Scope. The policy encompasses;

  1. the work-related health, safety and welfare of all students in the Department, including those on field trips and (to some extent) students on placement

  2. the physical environment under the control of the Department (laboratories and offices in the Buildings 4 South and 3 South and associated facilities such as workshop, aquaria, glasshouses and insectaries)

  3. the protection of anyone else whose health or safety could be affected as a consequence of work activities or the physical environment under the control of the Department.

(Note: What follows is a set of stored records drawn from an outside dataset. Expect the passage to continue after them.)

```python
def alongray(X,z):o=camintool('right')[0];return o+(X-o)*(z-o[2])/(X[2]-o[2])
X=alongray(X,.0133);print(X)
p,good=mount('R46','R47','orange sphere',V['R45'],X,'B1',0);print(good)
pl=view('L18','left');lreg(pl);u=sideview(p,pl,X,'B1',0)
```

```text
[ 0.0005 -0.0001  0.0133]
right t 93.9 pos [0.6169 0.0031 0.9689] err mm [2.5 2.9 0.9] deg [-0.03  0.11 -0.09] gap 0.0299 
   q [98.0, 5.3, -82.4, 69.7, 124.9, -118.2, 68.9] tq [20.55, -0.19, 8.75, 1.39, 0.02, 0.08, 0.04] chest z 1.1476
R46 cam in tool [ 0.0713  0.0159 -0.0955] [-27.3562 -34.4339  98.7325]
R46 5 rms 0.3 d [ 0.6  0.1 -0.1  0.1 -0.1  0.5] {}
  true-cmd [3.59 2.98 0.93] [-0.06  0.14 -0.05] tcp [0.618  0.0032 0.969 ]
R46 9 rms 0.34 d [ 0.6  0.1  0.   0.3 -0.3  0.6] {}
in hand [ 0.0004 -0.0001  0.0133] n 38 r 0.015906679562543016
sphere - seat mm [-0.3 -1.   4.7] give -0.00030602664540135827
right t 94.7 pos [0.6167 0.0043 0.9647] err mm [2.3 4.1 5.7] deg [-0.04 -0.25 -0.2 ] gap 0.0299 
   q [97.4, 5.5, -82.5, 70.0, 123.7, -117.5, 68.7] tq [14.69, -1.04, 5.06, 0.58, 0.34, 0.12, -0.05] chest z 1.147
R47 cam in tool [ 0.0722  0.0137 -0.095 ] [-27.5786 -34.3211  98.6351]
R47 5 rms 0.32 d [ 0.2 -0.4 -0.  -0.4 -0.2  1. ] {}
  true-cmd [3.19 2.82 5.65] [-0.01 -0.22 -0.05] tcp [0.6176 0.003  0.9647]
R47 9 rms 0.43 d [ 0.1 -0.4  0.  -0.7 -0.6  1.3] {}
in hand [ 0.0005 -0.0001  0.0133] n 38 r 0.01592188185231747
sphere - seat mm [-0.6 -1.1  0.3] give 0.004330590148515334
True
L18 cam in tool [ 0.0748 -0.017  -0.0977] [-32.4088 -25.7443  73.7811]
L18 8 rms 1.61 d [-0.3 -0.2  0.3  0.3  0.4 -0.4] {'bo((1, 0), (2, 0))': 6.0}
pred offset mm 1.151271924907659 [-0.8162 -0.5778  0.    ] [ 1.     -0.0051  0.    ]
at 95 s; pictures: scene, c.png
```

Supervision of undergraduate students in laboratories and workshops
Undergraduate students (including project students) must be supervised at all times when working in laboratories and workshops. Academic staff who are absent from the University during a laboratory practical class for which they are responsible must ensure that a deputy is formally appointed and students, demonstrators and technical staff must be told who the deputy is. Undergraduate project students are not permitted to work in laboratories between 6pm and 8am Monday to Friday and University closures.



Responsibilities of individual workers
We all have a common-law duty to look after ourselves, and others who could be affected by what we do or fail to do. Deliberate interference with facilities provided to comply with health and safety legislation is a criminal offence. In the University offenders can also expect their actions to result in disciplinary procedures.
Students must sign the safety awareness statement at the front of all class schedules, and follow the written and verbal instructions of practical class supervisors.
Project students (with their project supervisor) must agree their competence level for activities outlined in the relevant generic and special risk assessments.



Emergency evacuation procedures. On hearing the emergency alarms you should do the following as quickly as possible without putting yourself or others at risk;

  • Undergraduate students in a practical class or lecture/seminar room must follow the instructions of the supervisor.

  • Calmly leave the laboratory/room as soon as possible, leave lights on and close the door.

  • Leave the building by the nearest exit and all go to one emergency assembly point under the direction of the supervisor. (Suggested assembly points for Buildings 4 South and 3 South are indicated on the map.)

  • Await further instructions from the security staff, members of the emergency services, senior School or University staff.

  • Do not re-enter buildings until the alarms have stopped and you are specifically told it is safe to do so. (The emergency may not be over just because the alarms have stopped.


A formal review of this Safety Policy will be carried out in May 2007.

Signed by Professor Jonathan Slack, Head of Department of Biology and Biochemistry, 1st June 2005.